Dicembre 2001: “Vogliamo parlare, vogliamo dire la nostra”questo urlano alcuni studenti nel corso degli Stati generali, chiedono la parola, viene loro negata…il commento del Ministro Letizia Moratti “Anche questa è democrazia”
Aprile 2002: in un
opuscoletto stampato e inviato a tutte le famiglie il Ministro Letizia Moratti
scrive: “Mi sembra utile istaurare con voi – studenti, genitori e docenti
- un filo diretto di comunicazione e di dialogo”
Non era più
semplice (e più economico) coinvolgere sin da subito tutti noi nella
realizzazione di quella legge? Non bastava dare la parola a chi la
chiedeva?
Il
provvedimento del governo Berlusconi per cambiare la scuola italiana sta tutto
in una decina di fogli, la Legge delega approvata dal Consiglio dei ministri il
14 marzo 2002. Recentemente il ministro Letizia Moratti ha inviato un
opuscoletto a studenti, genitori, insegnanti un opuscoletto allo scopo di (come
si legge nella seconda di copertina) rendere una doverosa informazione a
tutti i soggetti coinvolti. Un probabile rimorso di coscienza visto che nello
scrivere questo testo di legge non hanno consultato nessuno né hanno pensato di
approntare un confronto con gli studenti, gli insegnanti o le
famiglie.
Anostro
giudizio, infatti, la prova più
evidente dell’assoluta mancanza di volontà a confrontarsi sta nella scelta del
governo di cambiare la scuola tramite una legge delega.
Ma che cos’è una
legge delega?
Nel
nostro paese l’organo deputato a emanare leggi è il Parlamento: perciò occorre
che sia la Camera chee il Senato approvino lo stesso testo, perché questo
acquisti la forza e il valore di legge. L’art. 76 della Costituzione proclama
“L’esercizio della funzione legislativa non può essere delegato al Governo se
non con determinazione di principi e criteri direttivi e soltanto per tempo
limitato e per oggetti definiti”. Questo
significa che il Governo predispone un testo di legge (detto appunto
delega) dove espone sommariamente i principi attraverso i quali
successivamente emanerà tutta una
serie di
provvedimenti per regolare una determinata materia: Il Parlamento, dunque,
analizza e vota solo quella legge.
Nel nostro caso
la Moratti, e tutto il Governo, hanno predisposto un testo di legge sulle
questioni principali di riforma della scuola e chiedono al Parlamento di essere
delegati a emanare decreti legislativi per la definizione di tutto il
resto(art.1 comma 1
della legge delega). In tal modo non c’è confronto parlamentare: la riforma
della scuola, che avrebbe bisogno del coinvolgimento di studenti e insegnanti, e
in generale di tutto il paese, la scrivono solo Berlusconi e la Moratti. Lo si
legge chiaramente al comma 1 dell’art.2: i decreti del governo definiscono il
sistema educativo e d’istruzione, secondo i criteri direttivi contenuti nella
legge.
Altro che doverosa
informazione!
Che scuola
sarà?
All’art.2 comma 1 lettera “e” della legge delega si legge:
il
sistema educativo di istruzione e di formazione si articola nella scuola
dell’infanzia, in un primo ciclo che comprende la scuola primaria e la scuola
secondaria di primo grado, e in un secondo ciclo che comprende il sistema dei
licei ed il sistema dell’istruzione e della formazione
professionale.
Tutto come prima
dunque? In effetti qualcosina cambia, come la scomparsa dell’obbligo scolastico
sino a quindici anni introdotto qualche anno fa: una scelta importantissima per
un ragazzo (tra scuola e formazione professionale) avviene infatti a 14 anni.

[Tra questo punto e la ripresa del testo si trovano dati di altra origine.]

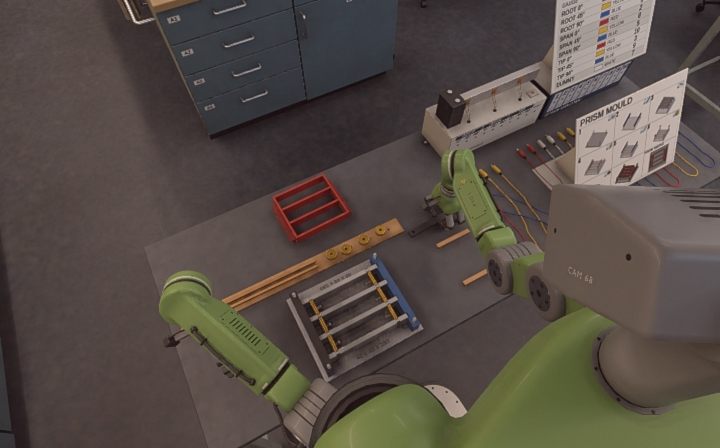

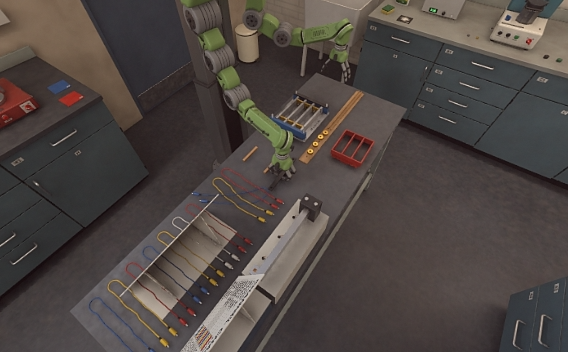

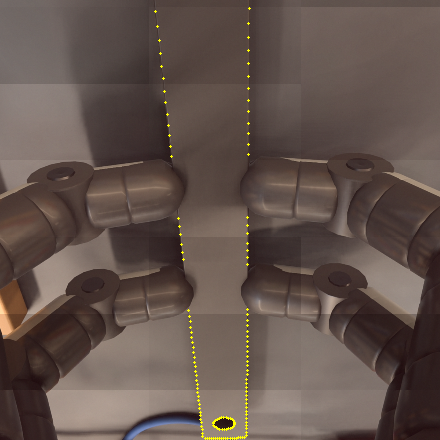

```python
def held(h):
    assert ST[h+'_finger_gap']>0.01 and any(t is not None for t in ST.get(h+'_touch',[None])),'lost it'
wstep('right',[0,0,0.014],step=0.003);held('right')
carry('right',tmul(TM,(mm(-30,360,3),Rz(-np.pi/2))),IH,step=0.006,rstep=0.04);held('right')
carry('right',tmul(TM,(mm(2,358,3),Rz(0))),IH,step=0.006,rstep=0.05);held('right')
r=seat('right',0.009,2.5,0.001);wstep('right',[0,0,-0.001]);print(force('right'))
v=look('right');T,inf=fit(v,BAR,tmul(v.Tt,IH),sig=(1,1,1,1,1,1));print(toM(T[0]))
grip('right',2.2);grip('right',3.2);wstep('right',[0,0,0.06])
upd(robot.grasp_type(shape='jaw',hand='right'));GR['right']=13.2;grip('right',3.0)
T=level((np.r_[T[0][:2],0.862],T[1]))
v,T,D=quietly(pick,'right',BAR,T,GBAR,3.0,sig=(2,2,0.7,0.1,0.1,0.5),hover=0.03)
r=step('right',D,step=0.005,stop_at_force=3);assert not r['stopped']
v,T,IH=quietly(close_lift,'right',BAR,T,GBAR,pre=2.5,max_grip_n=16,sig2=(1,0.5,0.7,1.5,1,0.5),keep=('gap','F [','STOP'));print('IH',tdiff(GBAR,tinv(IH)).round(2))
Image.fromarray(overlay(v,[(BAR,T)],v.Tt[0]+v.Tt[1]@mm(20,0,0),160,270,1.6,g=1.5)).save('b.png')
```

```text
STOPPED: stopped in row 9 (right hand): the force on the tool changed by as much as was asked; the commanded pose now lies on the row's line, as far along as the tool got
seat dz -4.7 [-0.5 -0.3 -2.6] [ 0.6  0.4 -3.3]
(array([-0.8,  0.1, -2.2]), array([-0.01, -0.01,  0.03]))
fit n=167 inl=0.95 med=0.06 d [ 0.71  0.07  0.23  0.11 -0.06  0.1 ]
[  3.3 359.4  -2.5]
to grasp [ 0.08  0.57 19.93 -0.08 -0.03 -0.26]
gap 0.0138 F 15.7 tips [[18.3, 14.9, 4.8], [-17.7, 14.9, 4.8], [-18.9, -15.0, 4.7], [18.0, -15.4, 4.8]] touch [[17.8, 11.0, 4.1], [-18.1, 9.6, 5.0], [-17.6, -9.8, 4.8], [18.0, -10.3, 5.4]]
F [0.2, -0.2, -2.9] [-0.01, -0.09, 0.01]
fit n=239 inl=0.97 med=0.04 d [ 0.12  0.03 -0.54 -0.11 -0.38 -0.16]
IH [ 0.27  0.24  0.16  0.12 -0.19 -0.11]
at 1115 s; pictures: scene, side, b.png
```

Anche se vale sempre lo stesso ragionamento: trattasi di legge delega, per cui i
contenuti della nuova scuola (cosa s’insegna, come s’insegna,…)verranno
stabilite successivamente ed esclusivamente dal ministro.

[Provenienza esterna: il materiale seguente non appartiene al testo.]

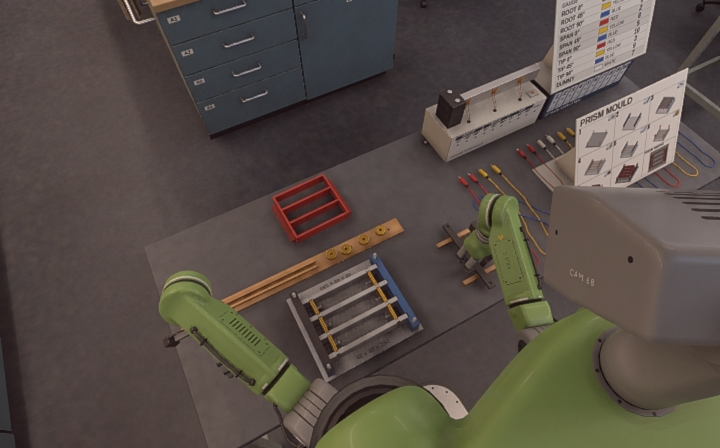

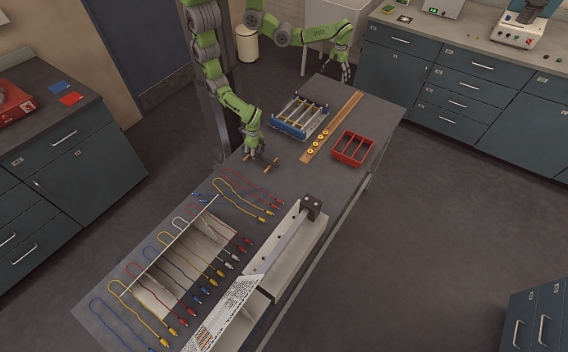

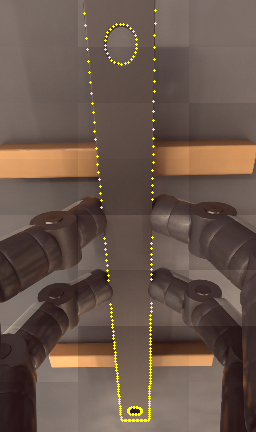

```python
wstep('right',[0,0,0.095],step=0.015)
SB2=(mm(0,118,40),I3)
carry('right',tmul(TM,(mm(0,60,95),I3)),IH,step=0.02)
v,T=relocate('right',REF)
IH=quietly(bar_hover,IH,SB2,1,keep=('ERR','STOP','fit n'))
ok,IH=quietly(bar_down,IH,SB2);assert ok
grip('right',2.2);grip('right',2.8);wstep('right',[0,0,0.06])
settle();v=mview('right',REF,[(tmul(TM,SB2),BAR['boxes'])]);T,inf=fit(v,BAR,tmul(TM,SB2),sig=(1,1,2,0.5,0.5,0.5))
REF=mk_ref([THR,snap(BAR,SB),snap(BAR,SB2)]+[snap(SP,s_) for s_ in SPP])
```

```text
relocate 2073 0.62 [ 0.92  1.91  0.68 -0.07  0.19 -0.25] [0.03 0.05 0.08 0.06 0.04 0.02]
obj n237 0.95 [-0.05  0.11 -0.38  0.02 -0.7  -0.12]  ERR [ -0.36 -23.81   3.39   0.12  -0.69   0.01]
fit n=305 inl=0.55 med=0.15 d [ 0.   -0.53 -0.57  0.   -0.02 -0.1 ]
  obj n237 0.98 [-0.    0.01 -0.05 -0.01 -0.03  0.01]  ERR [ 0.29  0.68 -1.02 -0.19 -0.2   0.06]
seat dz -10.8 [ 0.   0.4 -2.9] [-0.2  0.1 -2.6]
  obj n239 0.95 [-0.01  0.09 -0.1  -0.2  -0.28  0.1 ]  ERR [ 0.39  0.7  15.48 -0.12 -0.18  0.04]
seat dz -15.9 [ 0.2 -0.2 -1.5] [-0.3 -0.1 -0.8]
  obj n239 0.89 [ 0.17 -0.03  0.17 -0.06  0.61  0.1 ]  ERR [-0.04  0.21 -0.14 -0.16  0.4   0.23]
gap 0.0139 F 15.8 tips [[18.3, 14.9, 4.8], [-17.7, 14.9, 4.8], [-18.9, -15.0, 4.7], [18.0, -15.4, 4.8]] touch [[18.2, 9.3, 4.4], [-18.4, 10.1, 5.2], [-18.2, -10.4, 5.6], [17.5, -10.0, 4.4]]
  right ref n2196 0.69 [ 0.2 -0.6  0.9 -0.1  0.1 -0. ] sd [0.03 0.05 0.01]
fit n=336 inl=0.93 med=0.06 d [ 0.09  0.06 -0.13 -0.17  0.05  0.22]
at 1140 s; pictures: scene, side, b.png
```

Analizziamo comunque i vari articoli.
Senz’ombra di dubbio uno degli
aspetti più inquietanti di questo D.d.L è che, con un’impostazione vecchia di
decenni, vorrebbe rispondere alle innovazioni intervenute nel mondo del lavoro e
nella società con un modello estremamente rigido. Questo rigido schematismo
ricalca piuttosto chiaramente gli obiettivi della riforma
Gentile.
Le
analogie sono evidenti ma ciò che più preoccupa è che queste similitudini
maturino a distanza di quasi 70 anni dal varo di quella riforma e quindi in una
situazione sociale radicalmente diversa, infatti, mentre prima la cultura era
volutamente un elemento di discriminazione, oggi al contrario dovrebbe aver un
valore integrativo, valenza che questa riforma nega riportando l’istruzione ad
essere mero ingranaggio per l’arricchimento e lo sviluppo del sistema
produttivo, ed è proprio alla luce di queste ultime considerazioni che il
progetto delle Destre appare nella sua interezza ancor più devastante di quello
gentiliano perché, di fatto, imbriglia i saperi in una logica di funzionalità al
sistema neoliberista. Quindi rispetto ad un tema fondamentale come quello della
fruibilità dei saperi cosa è possibile fare? Senza dubbio, oltre a bloccare sul
nascere questa volontà “restauratrice”, è opinione largamente diffusa che sia
necessario mettere mano ai programmi dei nostri istituti e rinunciare
progressivamente al tradizionale modello nozionistico-informativo per passare
progressivamente a quello formativo. Questo certo non vuol dire depotenziare il
sistema d’istruzione ma arricchirlo con nuovi sistemi che tengano realmente al
centro della propria elaborazione l’individuo nella sua interezza. Vogliamo in
linea con i tempi e le esigenze della nostra società, governare il nostro
processo formativo, progettarlo, gestirlo e aver la possibilità di concorrere
alla formazione con un insieme eterogeneo di esperienze : l’alternanza scuola
lavoro da questo punto di vista appare uno dei modelli più efficaci. Tutto
questo si pone in antitesi rispetto alla volontà di controriformare la scuola
che il centro destra ha da poco tramutato in delega. Ciò che donna Letizia farà
approvare nei prossimi mesi è un modello che divide forzosamente due ambiti : da
una parte l’astrattismo nozionistico dei licei, dall’altra il becero pragmatismo
dei professionali tutto questo assieme alla canalizzazione precoce nega tutte le
teorie psicopedagogiche degli ultimi 50 anni… un salto di qualità!!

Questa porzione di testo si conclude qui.